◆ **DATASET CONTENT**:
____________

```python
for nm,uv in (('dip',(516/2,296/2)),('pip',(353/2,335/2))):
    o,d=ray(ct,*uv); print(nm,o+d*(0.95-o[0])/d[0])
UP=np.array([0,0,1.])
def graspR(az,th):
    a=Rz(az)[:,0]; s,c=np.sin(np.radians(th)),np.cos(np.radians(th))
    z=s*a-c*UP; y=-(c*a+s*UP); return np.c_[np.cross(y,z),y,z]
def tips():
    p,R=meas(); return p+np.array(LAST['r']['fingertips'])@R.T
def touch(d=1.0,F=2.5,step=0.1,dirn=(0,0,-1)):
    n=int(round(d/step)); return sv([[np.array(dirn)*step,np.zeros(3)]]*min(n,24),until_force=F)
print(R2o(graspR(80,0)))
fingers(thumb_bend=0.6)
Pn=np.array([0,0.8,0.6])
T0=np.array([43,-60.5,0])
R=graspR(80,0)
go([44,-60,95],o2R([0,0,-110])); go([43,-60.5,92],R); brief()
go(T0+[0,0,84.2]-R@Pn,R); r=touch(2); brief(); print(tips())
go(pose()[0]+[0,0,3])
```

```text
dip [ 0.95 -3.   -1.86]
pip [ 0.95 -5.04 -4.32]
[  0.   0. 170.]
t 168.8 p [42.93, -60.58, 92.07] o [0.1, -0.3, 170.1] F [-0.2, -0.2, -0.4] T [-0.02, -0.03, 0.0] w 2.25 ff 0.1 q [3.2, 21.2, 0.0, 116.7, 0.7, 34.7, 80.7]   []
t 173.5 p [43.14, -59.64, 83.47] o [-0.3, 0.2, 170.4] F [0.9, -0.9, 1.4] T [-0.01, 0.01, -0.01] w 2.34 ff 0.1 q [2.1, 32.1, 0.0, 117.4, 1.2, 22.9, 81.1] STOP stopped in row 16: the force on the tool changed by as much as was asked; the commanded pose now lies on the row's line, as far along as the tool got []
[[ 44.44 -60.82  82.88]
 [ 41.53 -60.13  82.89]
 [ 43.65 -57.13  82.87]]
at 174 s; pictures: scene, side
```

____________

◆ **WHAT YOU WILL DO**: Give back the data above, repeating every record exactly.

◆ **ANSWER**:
```python
for nm,uv in (('dip',(516/2,296/2)),('pip',(353/2,335/2))):
    o,d=ray(ct,*uv); print(nm,o+d*(0.95-o[0])/d[0])
UP=np.array([0,0,1.])
def graspR(az,th):
    a=Rz(az)[:,0]; s,c=np.sin(np.radians(th)),np.cos(np.radians(th))
    z=s*a-c*UP; y=-(c*a+s*UP); return np.c_[np.cross(y,z),y,z]
def tips():
    p,R=meas(); return p+np.array(LAST['r']['fingertips'])@R.T
def touch(d=1.0,F=2.5,step=0.1,dirn=(0,0,-1)):
    n=int(round(d/step)); return sv([[np.array(dirn)*step,np.zeros(3)]]*min(n,24),until_force=F)
print(R2o(graspR(80,0)))
fingers(thumb_bend=0.6)
Pn=np.array([0,0.8,0.6])
T0=np.array([43,-60.5,0])
R=graspR(80,0)
go([44,-60,95],o2R([0,0,-110])); go([43,-60.5,92],R); brief()
go(T0+[0,0,84.2]-R@Pn,R); r=touch(2); brief(); print(tips())
go(pose()[0]+[0,0,3])
```

```text
dip [ 0.95 -3.   -1.86]
pip [ 0.95 -5.04 -4.32]
[  0.   0. 170.]
t 168.8 p [42.93, -60.58, 92.07] o [0.1, -0.3, 170.1] F [-0.2, -0.2, -0.4] T [-0.02, -0.03, 0.0] w 2.25 ff 0.1 q [3.2, 21.2, 0.0, 116.7, 0.7, 34.7, 80.7]   []
t 173.5 p [43.14, -59.64, 83.47] o [-0.3, 0.2, 170.4] F [0.9, -0.9, 1.4] T [-0.01, 0.01, -0.01] w 2.34 ff 0.1 q [2.1, 32.1, 0.0, 117.4, 1.2, 22.9, 81.1] STOP stopped in row 16: the force on the tool changed by as much as was asked; the commanded pose now lies on the row's line, as far along as the tool got []
[[ 44.44 -60.82  82.88]
 [ 41.53 -60.13  82.89]
 [ 43.65 -57.13  82.87]]
at 174 s; pictures: scene, side
```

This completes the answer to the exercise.